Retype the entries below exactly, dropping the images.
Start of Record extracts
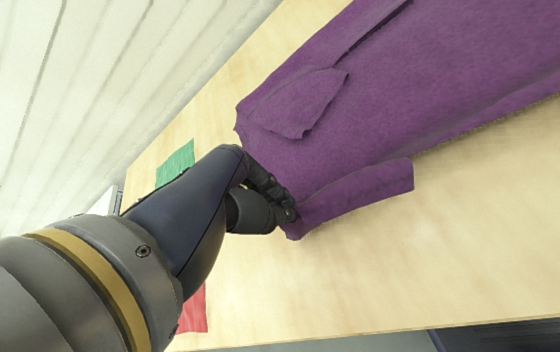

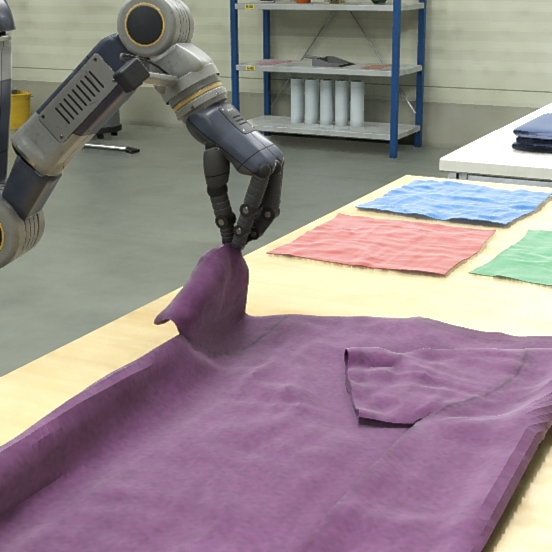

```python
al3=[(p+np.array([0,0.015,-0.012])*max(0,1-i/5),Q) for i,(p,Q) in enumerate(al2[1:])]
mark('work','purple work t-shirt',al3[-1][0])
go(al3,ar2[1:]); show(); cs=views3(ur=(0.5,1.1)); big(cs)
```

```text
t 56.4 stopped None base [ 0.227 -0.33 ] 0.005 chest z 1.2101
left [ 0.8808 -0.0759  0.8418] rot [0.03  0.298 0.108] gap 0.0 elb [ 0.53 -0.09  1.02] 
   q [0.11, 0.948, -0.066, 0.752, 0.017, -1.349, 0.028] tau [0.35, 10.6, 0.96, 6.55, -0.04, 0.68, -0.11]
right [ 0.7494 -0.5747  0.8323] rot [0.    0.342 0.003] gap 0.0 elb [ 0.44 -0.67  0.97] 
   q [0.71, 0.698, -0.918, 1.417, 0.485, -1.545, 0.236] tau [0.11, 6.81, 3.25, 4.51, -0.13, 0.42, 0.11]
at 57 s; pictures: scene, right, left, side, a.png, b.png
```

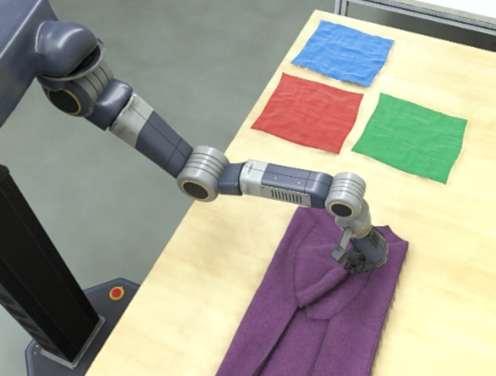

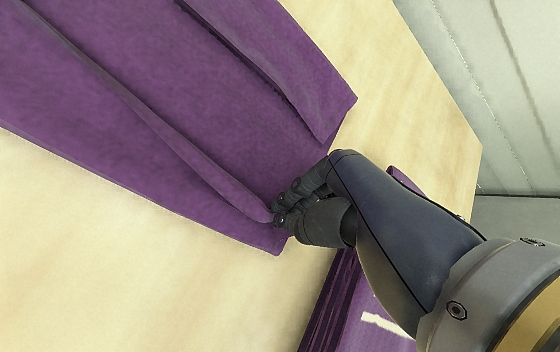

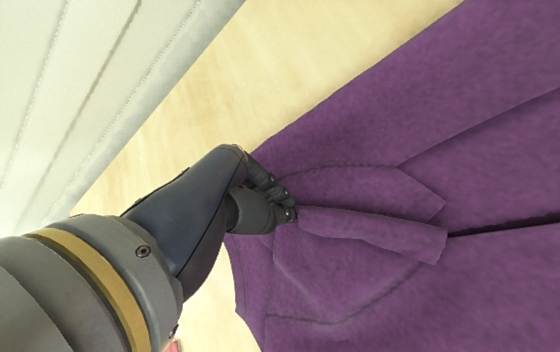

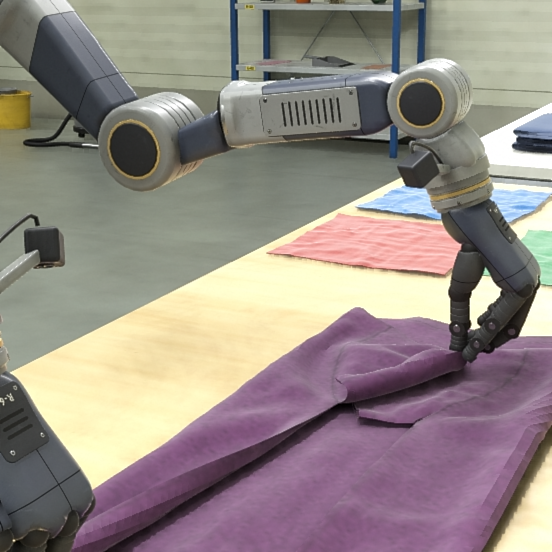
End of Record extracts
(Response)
```python
al3=[(p+np.array([0,0.015,-0.012])*max(0,1-i/5),Q) for i,(p,Q) in enumerate(al2[1:])]
mark('work','purple work t-shirt',al3[-1][0])
go(al3,ar2[1:]); show(); cs=views3(ur=(0.5,1.1)); big(cs)
```

```text
t 56.4 stopped None base [ 0.227 -0.33 ] 0.005 chest z 1.2101
left [ 0.8808 -0.0759  0.8418] rot [0.03  0.298 0.108] gap 0.0 elb [ 0.53 -0.09  1.02] 
   q [0.11, 0.948, -0.066, 0.752, 0.017, -1.349, 0.028] tau [0.35, 10.6, 0.96, 6.55, -0.04, 0.68, -0.11]
right [ 0.7494 -0.5747  0.8323] rot [0.    0.342 0.003] gap 0.0 elb [ 0.44 -0.67  0.97] 
   q [0.71, 0.698, -0.918, 1.417, 0.485, -1.545, 0.236] tau [0.11, 6.81, 3.25, 4.51, -0.13, 0.42, 0.11]
at 57 s; pictures: scene, right, left, side, a.png, b.png
```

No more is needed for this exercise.